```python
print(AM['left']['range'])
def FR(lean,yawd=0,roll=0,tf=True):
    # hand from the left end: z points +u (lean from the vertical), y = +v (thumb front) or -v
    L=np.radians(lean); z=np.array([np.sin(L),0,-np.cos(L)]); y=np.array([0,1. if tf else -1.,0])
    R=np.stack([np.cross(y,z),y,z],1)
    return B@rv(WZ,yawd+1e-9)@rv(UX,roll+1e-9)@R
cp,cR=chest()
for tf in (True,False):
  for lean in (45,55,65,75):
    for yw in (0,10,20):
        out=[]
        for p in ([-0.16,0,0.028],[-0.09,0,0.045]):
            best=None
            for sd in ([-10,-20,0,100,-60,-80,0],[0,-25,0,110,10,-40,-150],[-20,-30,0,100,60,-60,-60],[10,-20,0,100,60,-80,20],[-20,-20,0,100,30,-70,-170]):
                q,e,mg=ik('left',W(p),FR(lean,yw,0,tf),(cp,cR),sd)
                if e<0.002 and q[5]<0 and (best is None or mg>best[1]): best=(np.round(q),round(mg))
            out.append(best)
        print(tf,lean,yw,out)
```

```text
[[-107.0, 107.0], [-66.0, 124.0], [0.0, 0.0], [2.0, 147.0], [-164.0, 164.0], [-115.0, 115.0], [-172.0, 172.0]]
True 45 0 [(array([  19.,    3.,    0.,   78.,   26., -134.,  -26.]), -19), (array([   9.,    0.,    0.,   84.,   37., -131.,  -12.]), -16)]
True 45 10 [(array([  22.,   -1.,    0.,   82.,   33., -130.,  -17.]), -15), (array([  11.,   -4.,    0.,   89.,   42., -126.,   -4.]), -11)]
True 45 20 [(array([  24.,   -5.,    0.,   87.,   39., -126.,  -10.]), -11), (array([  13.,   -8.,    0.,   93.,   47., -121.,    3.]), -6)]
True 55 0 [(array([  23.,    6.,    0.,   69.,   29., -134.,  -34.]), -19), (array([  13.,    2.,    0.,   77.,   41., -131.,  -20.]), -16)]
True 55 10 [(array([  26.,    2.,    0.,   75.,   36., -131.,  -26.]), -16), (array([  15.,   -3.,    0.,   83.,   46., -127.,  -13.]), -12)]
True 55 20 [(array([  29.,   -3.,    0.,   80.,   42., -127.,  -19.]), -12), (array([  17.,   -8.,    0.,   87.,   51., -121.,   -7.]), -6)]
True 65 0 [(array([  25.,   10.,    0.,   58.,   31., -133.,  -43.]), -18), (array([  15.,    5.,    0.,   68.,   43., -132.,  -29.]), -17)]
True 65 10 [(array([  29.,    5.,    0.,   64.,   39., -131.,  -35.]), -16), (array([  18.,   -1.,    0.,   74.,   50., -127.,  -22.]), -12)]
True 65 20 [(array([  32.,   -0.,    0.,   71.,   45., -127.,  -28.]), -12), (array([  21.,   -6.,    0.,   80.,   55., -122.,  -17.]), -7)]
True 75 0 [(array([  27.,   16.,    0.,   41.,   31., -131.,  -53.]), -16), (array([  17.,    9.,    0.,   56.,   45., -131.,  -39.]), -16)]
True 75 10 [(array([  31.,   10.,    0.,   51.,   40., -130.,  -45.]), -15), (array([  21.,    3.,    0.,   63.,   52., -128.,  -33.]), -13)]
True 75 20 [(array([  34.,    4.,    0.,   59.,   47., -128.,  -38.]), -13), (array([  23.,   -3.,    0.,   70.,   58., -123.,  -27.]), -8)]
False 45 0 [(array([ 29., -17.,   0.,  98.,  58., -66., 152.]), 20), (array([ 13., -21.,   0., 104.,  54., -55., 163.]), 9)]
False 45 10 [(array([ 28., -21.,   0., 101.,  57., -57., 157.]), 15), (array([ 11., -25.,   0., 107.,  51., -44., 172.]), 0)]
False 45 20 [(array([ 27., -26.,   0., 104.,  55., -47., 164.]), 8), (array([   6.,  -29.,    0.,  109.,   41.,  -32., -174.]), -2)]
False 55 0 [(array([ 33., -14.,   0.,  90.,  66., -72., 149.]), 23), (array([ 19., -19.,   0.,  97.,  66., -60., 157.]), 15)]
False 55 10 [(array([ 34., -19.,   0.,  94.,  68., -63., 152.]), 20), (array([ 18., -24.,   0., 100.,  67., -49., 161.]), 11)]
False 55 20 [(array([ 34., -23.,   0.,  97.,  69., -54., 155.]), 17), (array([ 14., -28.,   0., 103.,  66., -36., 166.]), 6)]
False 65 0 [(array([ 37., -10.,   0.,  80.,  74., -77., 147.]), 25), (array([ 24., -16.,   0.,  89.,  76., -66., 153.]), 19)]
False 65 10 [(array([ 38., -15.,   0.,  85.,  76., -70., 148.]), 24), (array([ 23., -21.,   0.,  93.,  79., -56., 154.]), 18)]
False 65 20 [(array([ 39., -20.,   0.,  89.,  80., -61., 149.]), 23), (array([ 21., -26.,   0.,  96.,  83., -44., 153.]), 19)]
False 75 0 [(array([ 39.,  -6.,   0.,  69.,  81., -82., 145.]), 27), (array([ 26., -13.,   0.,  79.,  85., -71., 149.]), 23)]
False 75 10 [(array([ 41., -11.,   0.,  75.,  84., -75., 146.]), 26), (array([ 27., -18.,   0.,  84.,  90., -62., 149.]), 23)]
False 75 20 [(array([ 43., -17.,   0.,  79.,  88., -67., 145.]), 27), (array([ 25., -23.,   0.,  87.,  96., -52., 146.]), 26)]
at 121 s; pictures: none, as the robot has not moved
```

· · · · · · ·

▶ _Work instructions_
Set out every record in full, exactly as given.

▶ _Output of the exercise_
```python
print(AM['left']['range'])
def FR(lean,yawd=0,roll=0,tf=True):
    # hand from the left end: z points +u (lean from the vertical), y = +v (thumb front) or -v
    L=np.radians(lean); z=np.array([np.sin(L),0,-np.cos(L)]); y=np.array([0,1. if tf else -1.,0])
    R=np.stack([np.cross(y,z),y,z],1)
    return B@rv(WZ,yawd+1e-9)@rv(UX,roll+1e-9)@R
cp,cR=chest()
for tf in (True,False):
  for lean in (45,55,65,75):
    for yw in (0,10,20):
        out=[]
        for p in ([-0.16,0,0.028],[-0.09,0,0.045]):
            best=None
            for sd in ([-10,-20,0,100,-60,-80,0],[0,-25,0,110,10,-40,-150],[-20,-30,0,100,60,-60,-60],[10,-20,0,100,60,-80,20],[-20,-20,0,100,30,-70,-170]):
                q,e,mg=ik('left',W(p),FR(lean,yw,0,tf),(cp,cR),sd)
                if e<0.002 and q[5]<0 and (best is None or mg>best[1]): best=(np.round(q),round(mg))
            out.append(best)
        print(tf,lean,yw,out)
```

```text
[[-107.0, 107.0], [-66.0, 124.0], [0.0, 0.0], [2.0, 147.0], [-164.0, 164.0], [-115.0, 115.0], [-172.0, 172.0]]
True 45 0 [(array([  19.,    3.,    0.,   78.,   26., -134.,  -26.]), -19), (array([   9.,    0.,    0.,   84.,   37., -131.,  -12.]), -16)]
True 45 10 [(array([  22.,   -1.,    0.,   82.,   33., -130.,  -17.]), -15), (array([  11.,   -4.,    0.,   89.,   42., -126.,   -4.]), -11)]
True 45 20 [(array([  24.,   -5.,    0.,   87.,   39., -126.,  -10.]), -11), (array([  13.,   -8.,    0.,   93.,   47., -121.,    3.]), -6)]
True 55 0 [(array([  23.,    6.,    0.,   69.,   29., -134.,  -34.]), -19), (array([  13.,    2.,    0.,   77.,   41., -131.,  -20.]), -16)]
True 55 10 [(array([  26.,    2.,    0.,   75.,   36., -131.,  -26.]), -16), (array([  15.,   -3.,    0.,   83.,   46., -127.,  -13.]), -12)]
True 55 20 [(array([  29.,   -3.,    0.,   80.,   42., -127.,  -19.]), -12), (array([  17.,   -8.,    0.,   87.,   51., -121.,   -7.]), -6)]
True 65 0 [(array([  25.,   10.,    0.,   58.,   31., -133.,  -43.]), -18), (array([  15.,    5.,    0.,   68.,   43., -132.,  -29.]), -17)]
True 65 10 [(array([  29.,    5.,    0.,   64.,   39., -131.,  -35.]), -16), (array([  18.,   -1.,    0.,   74.,   50., -127.,  -22.]), -12)]
True 65 20 [(array([  32.,   -0.,    0.,   71.,   45., -127.,  -28.]), -12), (array([  21.,   -6.,    0.,   80.,   55., -122.,  -17.]), -7)]
True 75 0 [(array([  27.,   16.,    0.,   41.,   31., -131.,  -53.]), -16), (array([  17.,    9.,    0.,   56.,   45., -131.,  -39.]), -16)]
True 75 10 [(array([  31.,   10.,    0.,   51.,   40., -130.,  -45.]), -15), (array([  21.,    3.,    0.,   63.,   52., -128.,  -33.]), -13)]
True 75 20 [(array([  34.,    4.,    0.,   59.,   47., -128.,  -38.]), -13), (array([  23.,   -3.,    0.,   70.,   58., -123.,  -27.]), -8)]
False 45 0 [(array([ 29., -17.,   0.,  98.,  58., -66., 152.]), 20), (array([ 13., -21.,   0., 104.,  54., -55., 163.]), 9)]
False 45 10 [(array([ 28., -21.,   0., 101.,  57., -57., 157.]), 15), (array([ 11., -25.,   0., 107.,  51., -44., 172.]), 0)]
False 45 20 [(array([ 27., -26.,   0., 104.,  55., -47., 164.]), 8), (array([   6.,  -29.,    0.,  109.,   41.,  -32., -174.]), -2)]
False 55 0 [(array([ 33., -14.,   0.,  90.,  66., -72., 149.]), 23), (array([ 19., -19.,   0.,  97.,  66., -60., 157.]), 15)]
False 55 10 [(array([ 34., -19.,   0.,  94.,  68., -63., 152.]), 20), (array([ 18., -24.,   0., 100.,  67., -49., 161.]), 11)]
False 55 20 [(array([ 34., -23.,   0.,  97.,  69., -54., 155.]), 17), (array([ 14., -28.,   0., 103.,  66., -36., 166.]), 6)]
False 65 0 [(array([ 37., -10.,   0.,  80.,  74., -77., 147.]), 25), (array([ 24., -16.,   0.,  89.,  76., -66., 153.]), 19)]
False 65 10 [(array([ 38., -15.,   0.,  85.,  76., -70., 148.]), 24), (array([ 23., -21.,   0.,  93.,  79., -56., 154.]), 18)]
False 65 20 [(array([ 39., -20.,   0.,  89.,  80., -61., 149.]), 23), (array([ 21., -26.,   0.,  96.,  83., -44., 153.]), 19)]
False 75 0 [(array([ 39.,  -6.,   0.,  69.,  81., -82., 145.]), 27), (array([ 26., -13.,   0.,  79.,  85., -71., 149.]), 23)]
False 75 10 [(array([ 41., -11.,   0.,  75.,  84., -75., 146.]), 26), (array([ 27., -18.,   0.,  84.,  90., -62., 149.]), 23)]
False 75 20 [(array([ 43., -17.,   0.,  79.,  88., -67., 145.]), 27), (array([ 25., -23.,   0.,  87.,  96., -52., 146.]), 26)]
at 121 s; pictures: none, as the robot has not moved
```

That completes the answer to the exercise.